So: C12H22O11 + 35/2 O2 ------------------> 12 CO2 + 11 H2O

Now 2.90 mol the CO2 is same to 2.90 / 44.01 g/mol = 0.06589 mol


According to the equation the quantity of sugar the will develop that variety of moles is 1/12 of the number of moles that CO2.

So street is 1/12 x 0.06589 = 0.0054911 mol of sugar.
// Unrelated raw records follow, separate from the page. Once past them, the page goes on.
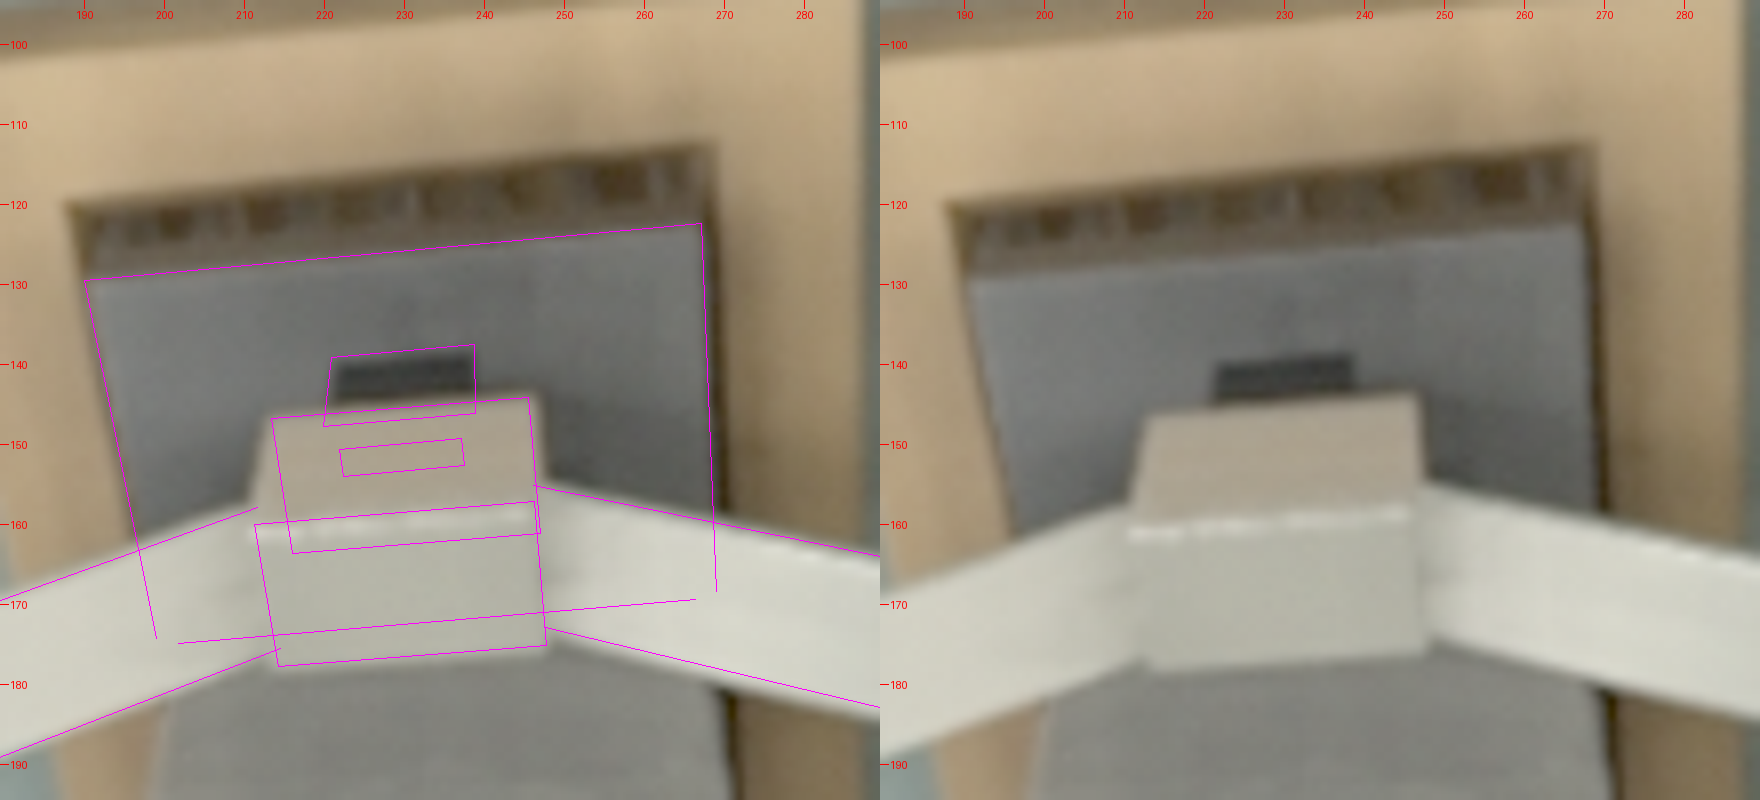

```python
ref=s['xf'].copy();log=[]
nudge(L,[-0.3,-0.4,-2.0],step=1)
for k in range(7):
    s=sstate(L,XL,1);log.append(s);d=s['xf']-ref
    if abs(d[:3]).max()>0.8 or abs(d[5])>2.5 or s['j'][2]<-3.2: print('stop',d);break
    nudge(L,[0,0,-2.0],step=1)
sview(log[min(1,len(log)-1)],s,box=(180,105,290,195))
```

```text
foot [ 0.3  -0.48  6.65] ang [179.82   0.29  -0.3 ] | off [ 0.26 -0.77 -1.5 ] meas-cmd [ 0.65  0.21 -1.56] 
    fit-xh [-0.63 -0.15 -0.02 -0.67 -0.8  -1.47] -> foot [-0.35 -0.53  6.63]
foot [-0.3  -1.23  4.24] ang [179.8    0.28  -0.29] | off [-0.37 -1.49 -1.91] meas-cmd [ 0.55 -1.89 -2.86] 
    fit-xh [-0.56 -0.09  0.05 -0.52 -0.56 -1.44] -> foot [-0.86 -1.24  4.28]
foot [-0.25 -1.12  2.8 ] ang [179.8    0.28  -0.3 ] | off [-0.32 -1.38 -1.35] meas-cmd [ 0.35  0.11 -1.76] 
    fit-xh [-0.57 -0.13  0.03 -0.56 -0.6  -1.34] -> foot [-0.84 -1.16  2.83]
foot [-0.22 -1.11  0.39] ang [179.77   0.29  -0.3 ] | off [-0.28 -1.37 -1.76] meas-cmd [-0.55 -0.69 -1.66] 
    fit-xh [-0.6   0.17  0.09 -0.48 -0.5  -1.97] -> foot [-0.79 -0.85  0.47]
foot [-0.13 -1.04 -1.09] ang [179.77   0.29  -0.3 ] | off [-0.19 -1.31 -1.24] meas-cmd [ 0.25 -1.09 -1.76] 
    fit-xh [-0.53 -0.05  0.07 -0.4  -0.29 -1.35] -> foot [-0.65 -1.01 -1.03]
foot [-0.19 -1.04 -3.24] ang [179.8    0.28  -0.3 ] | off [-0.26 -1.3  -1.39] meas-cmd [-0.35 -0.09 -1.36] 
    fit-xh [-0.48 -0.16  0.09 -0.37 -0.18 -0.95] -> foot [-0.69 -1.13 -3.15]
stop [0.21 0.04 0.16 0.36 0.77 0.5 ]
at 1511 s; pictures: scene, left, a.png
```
The massive of that sugar is 0.0054911 mol x 342.34 g/mol = 1.88 g

So out of the sample that the mixture 1.88 g of it was sugar. That leaves 4.50 - 1.88 = 2.62 g of salt

So the mass percent that salt in the mixture would be 2.62 / 4.50 all x 100 = 58.2%


Jamian"s answer is correct because that the most part, however to complete the problem and find the fixed percent, you actually subtract the mass of NaCl (2.14g) indigenous the original sample, 5.50g. Mass of NaCl in mixture: 5.50g - 2.14g = 3.36g NaCl in sample To find mass percent, just divide (3.36g NaCl)/(5.50g full mass the sample) = 0.6109 so the fixed % of NaCl in the mixture is 61.09%.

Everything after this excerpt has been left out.